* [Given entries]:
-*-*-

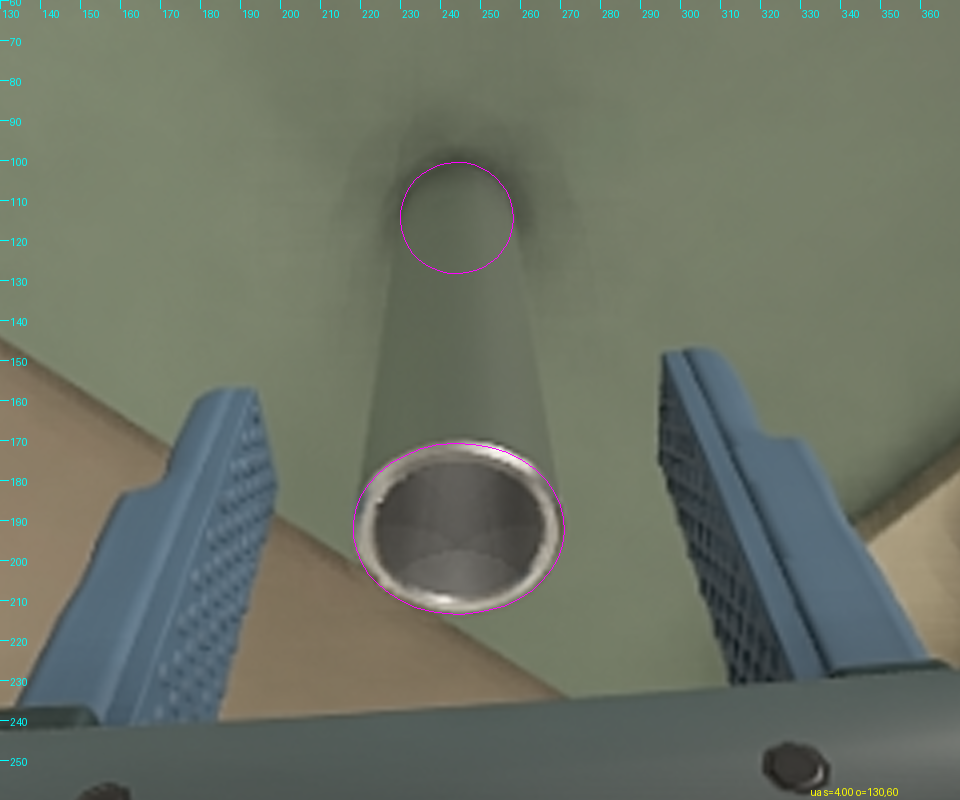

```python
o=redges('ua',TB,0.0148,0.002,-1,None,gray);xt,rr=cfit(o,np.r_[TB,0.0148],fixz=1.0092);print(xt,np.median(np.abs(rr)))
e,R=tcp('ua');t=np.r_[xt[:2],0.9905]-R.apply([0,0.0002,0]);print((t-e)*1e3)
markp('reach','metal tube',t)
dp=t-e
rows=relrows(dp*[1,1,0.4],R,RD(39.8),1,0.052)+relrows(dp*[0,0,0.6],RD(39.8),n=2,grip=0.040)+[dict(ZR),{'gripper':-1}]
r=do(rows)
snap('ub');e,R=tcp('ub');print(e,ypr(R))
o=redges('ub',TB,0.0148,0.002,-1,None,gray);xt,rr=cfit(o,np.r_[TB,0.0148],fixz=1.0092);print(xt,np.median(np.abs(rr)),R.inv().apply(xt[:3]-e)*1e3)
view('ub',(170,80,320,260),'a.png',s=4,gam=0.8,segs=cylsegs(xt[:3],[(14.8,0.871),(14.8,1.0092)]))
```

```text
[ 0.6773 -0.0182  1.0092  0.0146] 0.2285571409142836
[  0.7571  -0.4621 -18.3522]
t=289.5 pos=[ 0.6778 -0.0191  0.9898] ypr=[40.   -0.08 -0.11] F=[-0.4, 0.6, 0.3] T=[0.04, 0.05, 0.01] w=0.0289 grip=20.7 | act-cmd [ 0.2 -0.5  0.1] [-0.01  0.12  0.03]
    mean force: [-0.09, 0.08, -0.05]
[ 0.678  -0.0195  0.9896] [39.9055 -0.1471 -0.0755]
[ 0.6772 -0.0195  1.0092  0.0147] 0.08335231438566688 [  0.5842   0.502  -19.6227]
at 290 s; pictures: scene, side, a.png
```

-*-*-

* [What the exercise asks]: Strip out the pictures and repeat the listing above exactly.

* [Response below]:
```python
o=redges('ua',TB,0.0148,0.002,-1,None,gray);xt,rr=cfit(o,np.r_[TB,0.0148],fixz=1.0092);print(xt,np.median(np.abs(rr)))
e,R=tcp('ua');t=np.r_[xt[:2],0.9905]-R.apply([0,0.0002,0]);print((t-e)*1e3)
markp('reach','metal tube',t)
dp=t-e
rows=relrows(dp*[1,1,0.4],R,RD(39.8),1,0.052)+relrows(dp*[0,0,0.6],RD(39.8),n=2,grip=0.040)+[dict(ZR),{'gripper':-1}]
r=do(rows)
snap('ub');e,R=tcp('ub');print(e,ypr(R))
o=redges('ub',TB,0.0148,0.002,-1,None,gray);xt,rr=cfit(o,np.r_[TB,0.0148],fixz=1.0092);print(xt,np.median(np.abs(rr)),R.inv().apply(xt[:3]-e)*1e3)
view('ub',(170,80,320,260),'a.png',s=4,gam=0.8,segs=cylsegs(xt[:3],[(14.8,0.871),(14.8,1.0092)]))
```

```text
[ 0.6773 -0.0182  1.0092  0.0146] 0.2285571409142836
[  0.7571  -0.4621 -18.3522]
t=289.5 pos=[ 0.6778 -0.0191  0.9898] ypr=[40.   -0.08 -0.11] F=[-0.4, 0.6, 0.3] T=[0.04, 0.05, 0.01] w=0.0289 grip=20.7 | act-cmd [ 0.2 -0.5  0.1] [-0.01  0.12  0.03]
    mean force: [-0.09, 0.08, -0.05]
[ 0.678  -0.0195  0.9896] [39.9055 -0.1471 -0.0755]
[ 0.6772 -0.0195  1.0092  0.0147] 0.08335231438566688 [  0.5842   0.502  -19.6227]
at 290 s; pictures: scene, side, a.png
```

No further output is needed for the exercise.